そう、ゴールデンカムイ、一気読みした。最近エッセイを書いていなかったのと、活動報告をサボったのは、ゴールデンカムイのせいでした。


「ゴールデンカムイ、良かったわぁ」

「ちょっと下ネタがきついですけどね」

「女性の友達には紹介しづらいわぁ」


ちなみに、私は少年少女青年女性、漫画は全部読める。ただし、男性かける男性はよっぽどのことがなければ読みませんけどね。


「でも、先生は、小説書いてんだから、小説読みなさいよ。

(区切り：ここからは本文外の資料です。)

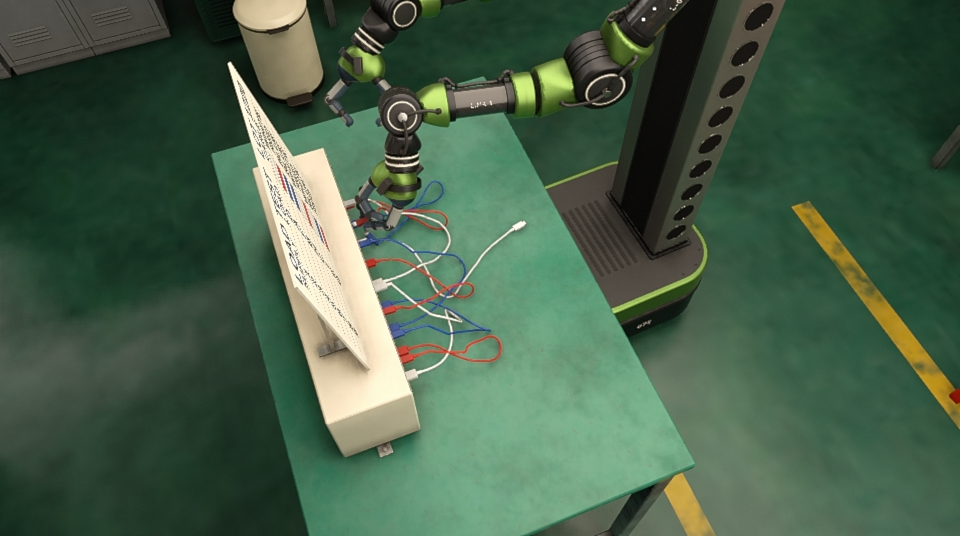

漫画読みすぎ」

「すみません、すみません」

「小説読んでると思えば、徳川家康、読んでるし。それは、自分の小説と関係あるものですか?歴史小説書くつもりでもあるんですか?」

「まっさかぁ」

「もっと真面目にやりなさいよ」

「すみません、すみません」


このうさぎ、基本、説教うさぎ。説教するうさぎって設定が気に入ってるキャラです。


「才能あるんだから」

「お!」


さらりとすごいこと言ったな。


「才能あるの?私」

「磨いとけ」

「ええーっ」


大いに照れたぜ。


「死ぬ気でやれ!」

「いやーん」


顔を隠して幼子のようにイヤイヤする。中年になっても自分の一部は永遠の子供である。

才能があるかどうかなんて、信じたもん勝ちです。


勘違いって結構重要なスキルだと思うよ。

幸せは勘違いの先にある、かもしれない。